The first Bowles to settle in The Common seems to have been a George Bowles who baptized a son at Gortnahoe RC church in 1807. Around 1810 a John Bowles joined him in The Commons. John had been baptized in the RC church in Killenaule in 1790, the son of Joseph Bowles and Ellen Mackey who were tenants on the Springhill estate just to the west of Killenaule. As a young man John settled in The Commons where he worked in the coal mines. He was a collier (coal miner) of The Commons in the 1814 parish register entry when he married Mary Pollard, also at the Gortnahoe RC Church.
I believe George and John were brothers and that they were then joined at The Commons by their brother Charles, who was 'of the Commons' when he married at Ballingarry in 1822. Ballingarry is the next parish south of Gortnahoe and is where the Pollard family was from. It's likely that the Widow Simple listed immediately after John Bowles in the Tithe Applotment of The Commons in 1826 was their sister Rose who had married a John Simple at Killenaule in 1813. Her husband likely died sometime after their third child was baptized in 1819 and before 1826. Rose re-married in 1828 also at Gortnahoe.

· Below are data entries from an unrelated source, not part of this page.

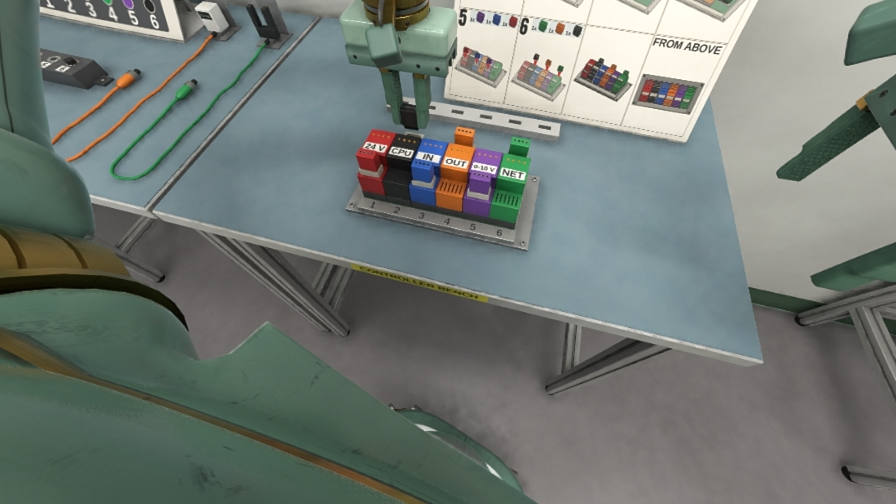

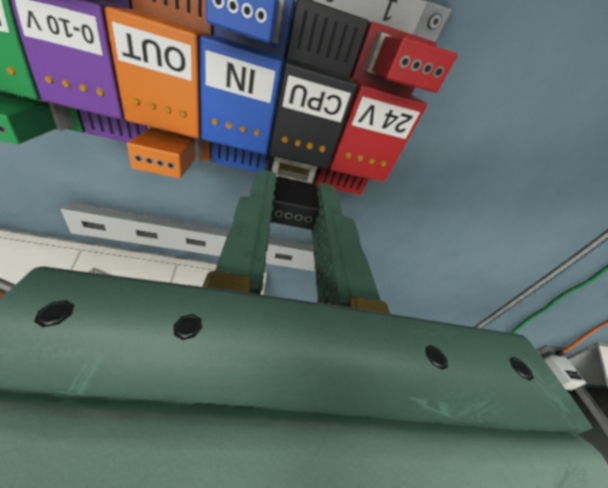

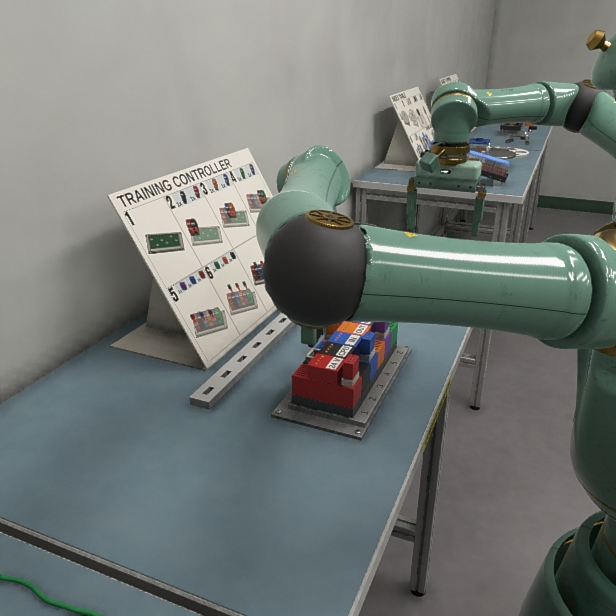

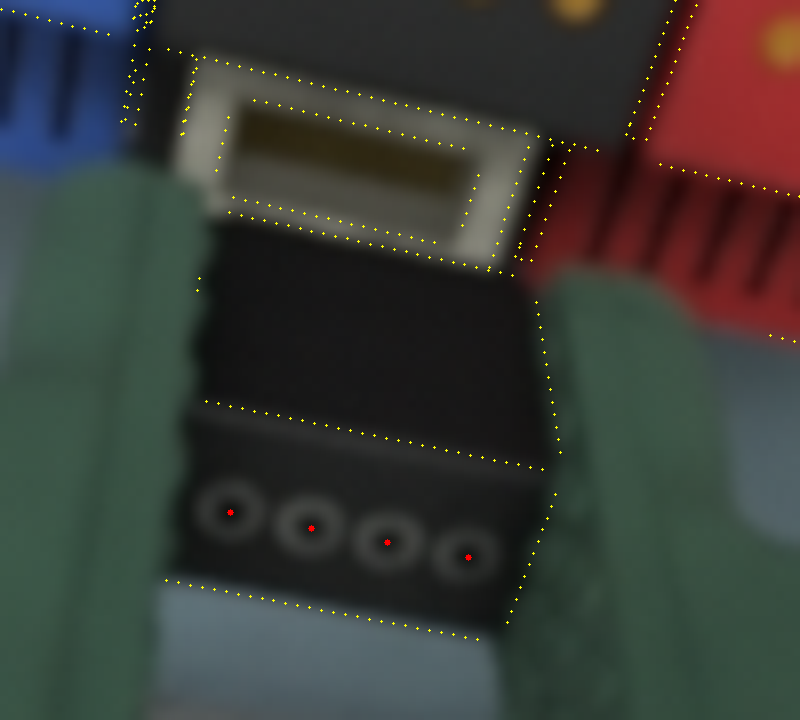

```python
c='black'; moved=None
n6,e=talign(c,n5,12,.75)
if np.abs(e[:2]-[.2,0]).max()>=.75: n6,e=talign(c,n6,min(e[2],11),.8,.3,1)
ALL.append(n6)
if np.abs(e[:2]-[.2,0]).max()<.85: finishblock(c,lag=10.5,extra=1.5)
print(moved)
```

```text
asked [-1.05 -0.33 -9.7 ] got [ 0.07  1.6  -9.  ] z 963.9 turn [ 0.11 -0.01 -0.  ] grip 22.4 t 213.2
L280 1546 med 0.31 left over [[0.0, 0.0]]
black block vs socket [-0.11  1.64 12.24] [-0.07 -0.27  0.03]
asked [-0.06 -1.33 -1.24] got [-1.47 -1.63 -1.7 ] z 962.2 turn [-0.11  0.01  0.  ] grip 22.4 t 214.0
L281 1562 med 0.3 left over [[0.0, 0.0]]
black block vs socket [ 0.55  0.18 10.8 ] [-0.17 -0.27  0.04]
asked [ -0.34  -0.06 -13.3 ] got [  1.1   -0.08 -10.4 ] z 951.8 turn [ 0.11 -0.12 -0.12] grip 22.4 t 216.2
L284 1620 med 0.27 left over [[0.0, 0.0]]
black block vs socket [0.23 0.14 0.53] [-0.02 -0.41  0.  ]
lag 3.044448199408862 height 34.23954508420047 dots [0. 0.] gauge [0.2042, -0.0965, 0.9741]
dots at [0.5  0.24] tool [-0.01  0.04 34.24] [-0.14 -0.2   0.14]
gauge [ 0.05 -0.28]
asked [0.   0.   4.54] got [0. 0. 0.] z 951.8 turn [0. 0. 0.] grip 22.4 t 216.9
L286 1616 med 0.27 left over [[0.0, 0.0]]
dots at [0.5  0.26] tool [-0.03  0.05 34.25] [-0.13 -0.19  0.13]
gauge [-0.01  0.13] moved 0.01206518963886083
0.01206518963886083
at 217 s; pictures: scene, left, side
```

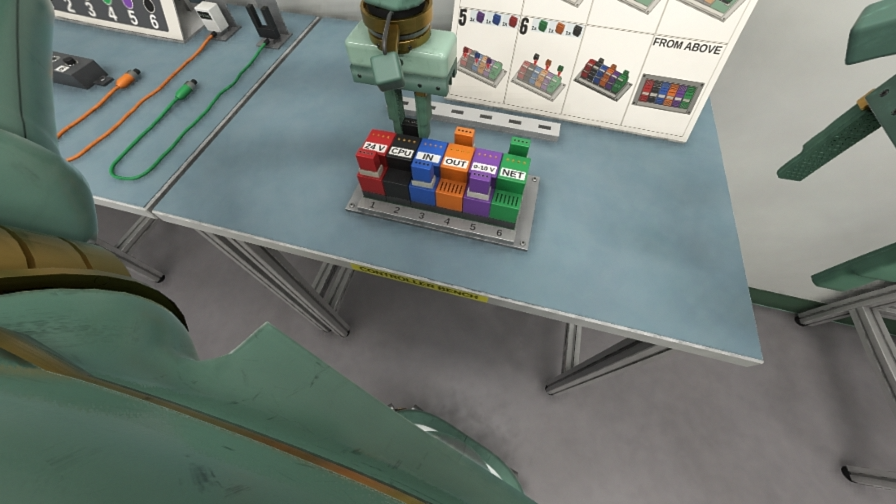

The 1826 Tithe Applotment Book for the tenants of C. B. Barker, Esq. in The Commons shows two groups of people sharing two of his large common areas. In one James Pollard and Joseph Pollard were 2 of the 20 parties sharing a 60 acre Common at an annual value of 15s per acre for an annual tithe assessment of 3£ 18s 9d which would be shared between them. Then there are 27 tenants listed as sharing a 40 acre Common at an annual rate of 8s 9d per acre (not quite as good land as the first common) for a total annual tithe assessment of 1£ 10s 10d for the group. This second group included Widow Commons, John Bowles, Widow Simple, Widow Pollard, Widow Ryan, Widow Bowles and Joseph Pollard in exactly that order in the tenant list. This looks like their group of related families. John Bowles' wife was a Pollard. His sister Rose would be the Widow Simple. A Bridget Commons was the godmother of one of Rose's daughters in 1817. John's brother Charles had married an Anne Ryan in 1822. The Widows Common and Ryan could be from those families. There is no proof of their relationships in just a list of names close together but it is consistent with the proposed 'most likely' family tree shown below.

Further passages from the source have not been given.